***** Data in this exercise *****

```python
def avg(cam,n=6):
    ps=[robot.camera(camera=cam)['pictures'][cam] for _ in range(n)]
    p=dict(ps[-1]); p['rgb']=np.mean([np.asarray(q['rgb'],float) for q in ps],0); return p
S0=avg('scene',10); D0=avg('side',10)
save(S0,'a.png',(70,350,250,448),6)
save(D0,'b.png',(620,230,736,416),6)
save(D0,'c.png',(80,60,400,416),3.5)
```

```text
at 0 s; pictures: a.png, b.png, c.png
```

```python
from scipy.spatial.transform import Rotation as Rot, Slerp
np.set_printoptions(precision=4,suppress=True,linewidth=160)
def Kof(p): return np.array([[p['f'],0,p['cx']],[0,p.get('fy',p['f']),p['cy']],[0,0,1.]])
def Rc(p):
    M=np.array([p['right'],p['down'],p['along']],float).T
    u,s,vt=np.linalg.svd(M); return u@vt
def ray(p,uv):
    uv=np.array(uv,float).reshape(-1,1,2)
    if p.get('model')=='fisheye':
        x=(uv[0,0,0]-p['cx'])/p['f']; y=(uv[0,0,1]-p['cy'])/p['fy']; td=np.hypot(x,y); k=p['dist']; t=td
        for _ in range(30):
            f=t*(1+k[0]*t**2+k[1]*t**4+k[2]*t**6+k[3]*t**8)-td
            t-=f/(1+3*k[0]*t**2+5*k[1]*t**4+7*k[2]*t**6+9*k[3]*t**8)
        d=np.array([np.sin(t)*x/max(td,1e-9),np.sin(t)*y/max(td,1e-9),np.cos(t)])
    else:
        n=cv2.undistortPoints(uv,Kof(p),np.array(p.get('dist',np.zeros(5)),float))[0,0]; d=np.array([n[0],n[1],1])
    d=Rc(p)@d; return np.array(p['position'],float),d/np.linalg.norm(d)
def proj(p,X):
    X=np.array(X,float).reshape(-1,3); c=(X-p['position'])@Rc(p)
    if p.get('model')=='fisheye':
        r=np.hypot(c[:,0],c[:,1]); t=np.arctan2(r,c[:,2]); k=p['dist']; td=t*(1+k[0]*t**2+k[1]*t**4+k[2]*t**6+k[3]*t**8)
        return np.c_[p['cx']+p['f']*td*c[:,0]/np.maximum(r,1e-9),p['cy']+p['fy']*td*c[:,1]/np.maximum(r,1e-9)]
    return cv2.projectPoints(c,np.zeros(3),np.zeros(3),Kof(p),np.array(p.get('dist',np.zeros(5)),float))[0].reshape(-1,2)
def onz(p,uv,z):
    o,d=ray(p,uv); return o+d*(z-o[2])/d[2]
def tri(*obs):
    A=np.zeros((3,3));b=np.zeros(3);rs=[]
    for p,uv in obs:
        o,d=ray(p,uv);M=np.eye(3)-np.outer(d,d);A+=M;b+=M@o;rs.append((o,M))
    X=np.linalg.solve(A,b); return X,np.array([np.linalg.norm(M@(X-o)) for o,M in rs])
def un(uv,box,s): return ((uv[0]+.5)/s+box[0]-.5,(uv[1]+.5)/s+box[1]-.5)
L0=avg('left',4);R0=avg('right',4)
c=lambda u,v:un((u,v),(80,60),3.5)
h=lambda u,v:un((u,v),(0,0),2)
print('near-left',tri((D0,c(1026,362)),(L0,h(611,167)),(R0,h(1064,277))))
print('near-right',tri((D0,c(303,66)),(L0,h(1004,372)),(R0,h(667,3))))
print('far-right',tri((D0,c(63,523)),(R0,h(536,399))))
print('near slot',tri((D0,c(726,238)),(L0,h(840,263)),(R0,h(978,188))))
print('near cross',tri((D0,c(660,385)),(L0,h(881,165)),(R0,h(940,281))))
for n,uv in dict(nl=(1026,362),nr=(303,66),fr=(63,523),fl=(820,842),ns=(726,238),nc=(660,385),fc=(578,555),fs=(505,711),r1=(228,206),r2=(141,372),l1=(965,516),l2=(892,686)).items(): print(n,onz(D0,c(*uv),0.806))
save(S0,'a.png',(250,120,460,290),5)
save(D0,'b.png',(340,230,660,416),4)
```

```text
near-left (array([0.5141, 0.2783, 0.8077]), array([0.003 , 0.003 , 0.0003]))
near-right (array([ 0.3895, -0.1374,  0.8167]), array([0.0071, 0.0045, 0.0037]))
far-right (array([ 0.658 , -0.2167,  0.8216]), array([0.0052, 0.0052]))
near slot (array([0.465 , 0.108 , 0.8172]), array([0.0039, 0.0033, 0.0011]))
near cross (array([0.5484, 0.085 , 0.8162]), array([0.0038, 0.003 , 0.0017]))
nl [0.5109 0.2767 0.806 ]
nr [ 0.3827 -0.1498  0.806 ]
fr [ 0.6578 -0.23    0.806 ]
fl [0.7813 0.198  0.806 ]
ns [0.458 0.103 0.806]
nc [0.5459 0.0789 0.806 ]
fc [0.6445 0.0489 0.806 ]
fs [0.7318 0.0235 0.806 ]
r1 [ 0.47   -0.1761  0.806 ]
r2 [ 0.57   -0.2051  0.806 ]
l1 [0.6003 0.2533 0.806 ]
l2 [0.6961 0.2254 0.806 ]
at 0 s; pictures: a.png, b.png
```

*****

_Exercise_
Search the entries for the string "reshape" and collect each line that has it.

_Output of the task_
    uv=np.array(uv,float).reshape(-1,1,2)
    X=np.array(X,float).reshape(-1,3); c=(X-p['position'])@Rc(p)
    return cv2.projectPoints(c,np.zeros(3),np.zeros(3),Kof(p),np.array(p.get('dist',np.zeros(5)),float))[0].reshape(-1,2)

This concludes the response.